Мать услышала его шаги и окликнула веселым голосом:
— Алеш! Смотри, вот байстрюк!
Уцепившись коготками за край миски, в которой горбились куски хлеба, в кухне сидел воробей и клевал крошки. Он пугливо вертел головой и подскакивал от каждого шороха. Мать попыталась захлопнуть дверь, но воробей тут же зашумел крыльями и выпорхнул.
— Сейчас опять прилетит, такой шустрый. Встань тут. Закроешь, мы его попугаем.
Алеша обрадовался возможности подыграть ей. Воробей слетел с ветки, попрыгал по земле у порога и опять юркнул в кухню. Алеша толкнул дверь. Попался!
Мать, застывшая у плиты, зашевелилась, и воробей понял опасность, подлетел, забился в окне, заскользил распущенными крыльями по стеклу. Вид у него был раздавленный…
— А-та-та! — сказала мать и цепкой рукой схватила воробья.
Алеша улыбался.
Она поискала вокруг глазами, взяла со скамейки скалку-качалку и одним ударом размозжила воробью голову, а потом швырнула его за порог, кошке, ласково позвав ее:
— Кыс-кыс-кыс…
— Зачем? — с оставшейся на лице улыбкой спросил Алеша.
— А чтоб не жрал чужого! — И мать осуждающе удивилась Мурке, подошедшей лениво, враскачку: — Не голодная, стерва! Разнюхивает!
Не даст она ни копейки! С ума сошел, что ли, у Сучковой деньги просить? Ни шиша не даст, хоть умри!
4
Надю Богму он ждал на лужайке перед дачей, недавно окруженной железной оградой, тонкой, словно бы из балконных решеток. За дачей тоже поднимались пятиэтажки, город обступал слободку со всех сторон…
На лужайке, шурша молодыми листьями, зеленела береза, под которой они с Анкой провели не один вечер.
От соседней березы, когда-то росшей тут, им достался пенек, на котором Анка любила сидеть, запустив пальцы в волосы Алеши…
Здесь они укрывались в вечерней тени.

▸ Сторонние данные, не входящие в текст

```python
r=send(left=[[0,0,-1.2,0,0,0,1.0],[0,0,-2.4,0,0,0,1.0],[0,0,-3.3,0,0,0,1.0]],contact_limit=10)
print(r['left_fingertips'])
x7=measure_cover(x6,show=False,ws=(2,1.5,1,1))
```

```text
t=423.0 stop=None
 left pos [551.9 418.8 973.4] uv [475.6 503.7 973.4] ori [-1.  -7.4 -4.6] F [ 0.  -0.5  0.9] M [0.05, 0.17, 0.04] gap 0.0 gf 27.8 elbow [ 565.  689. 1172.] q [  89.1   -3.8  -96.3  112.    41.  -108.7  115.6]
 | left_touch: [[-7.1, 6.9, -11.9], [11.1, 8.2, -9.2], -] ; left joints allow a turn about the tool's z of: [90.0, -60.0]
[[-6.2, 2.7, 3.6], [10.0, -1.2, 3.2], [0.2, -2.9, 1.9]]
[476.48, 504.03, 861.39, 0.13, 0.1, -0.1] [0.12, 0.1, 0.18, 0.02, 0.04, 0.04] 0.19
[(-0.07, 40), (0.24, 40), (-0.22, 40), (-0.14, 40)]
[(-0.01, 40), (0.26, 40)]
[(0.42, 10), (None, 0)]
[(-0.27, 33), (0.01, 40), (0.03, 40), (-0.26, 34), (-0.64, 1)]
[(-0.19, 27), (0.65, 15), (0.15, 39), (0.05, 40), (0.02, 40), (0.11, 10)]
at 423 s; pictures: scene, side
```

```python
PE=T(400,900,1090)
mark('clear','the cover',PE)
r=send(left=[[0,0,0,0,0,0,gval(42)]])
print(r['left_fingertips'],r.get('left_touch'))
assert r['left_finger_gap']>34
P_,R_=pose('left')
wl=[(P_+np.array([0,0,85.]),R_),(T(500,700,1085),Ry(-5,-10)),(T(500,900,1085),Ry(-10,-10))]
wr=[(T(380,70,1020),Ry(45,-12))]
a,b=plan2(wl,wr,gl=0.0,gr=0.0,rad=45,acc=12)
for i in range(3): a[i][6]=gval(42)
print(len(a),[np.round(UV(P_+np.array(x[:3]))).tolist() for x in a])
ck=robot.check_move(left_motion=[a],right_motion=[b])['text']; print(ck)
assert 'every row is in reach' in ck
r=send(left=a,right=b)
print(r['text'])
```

До березы не дотягивался свет из окон Богмы, а слободские окна таились во дворах, как в заключении, и свет оставался там же, упирался в заборы.
Отсюда было видно всю слободку, и дорогу в нее, и речку… Река изгибалась упавшим набок коромыслом.
В этой излучине и лежала слободка, спускаясь к самой воде. Не будь реки, она убежала бы от города, но домики с заборами не могли перепрыгнуть реку, а город не останавливался.
— Надя!
Он так задумался, что увидел уже ее спину — белый плащик, обтягивающий маленькую фигурку, в руке портфель…
Алеша почувствовал себя неловко. Наверно, оттого, что собирался спросить о деньгах… Мать настойчиво и горячо, как сваха, твердила ему о Наде, а тут…
— Надя! У тебя есть деньги?
Надя и бровью не повела.
— Сколько тебе?
— А сколько ты можешь дать?
— Пять рублей, — сказала она.
Он шумно вздохнул.
— Десять, — сказала она, — если разбить копилку.
— Кошечку?
— У меня поросенок.
Его гипсовую копилку разбили на куски, когда покупали ранец в школу. А у Нади, значит, еще жил поросенок. Богма и так принес младшей дочке портфель.
Вот у кого были деньги, у Богмы, но Андрей Никифорович тоже не даст, не поверит…
— Зачем тебе деньги? Анке хочешь послать? — вдруг спросила Надя.
— Письмо получила? — сразу спросил и он. — Знаешь адрес?
— Нет… Не получила. Зашел бы в библиотеку, Алеша. Интересные книги есть. Новенькие. Могу подобрать.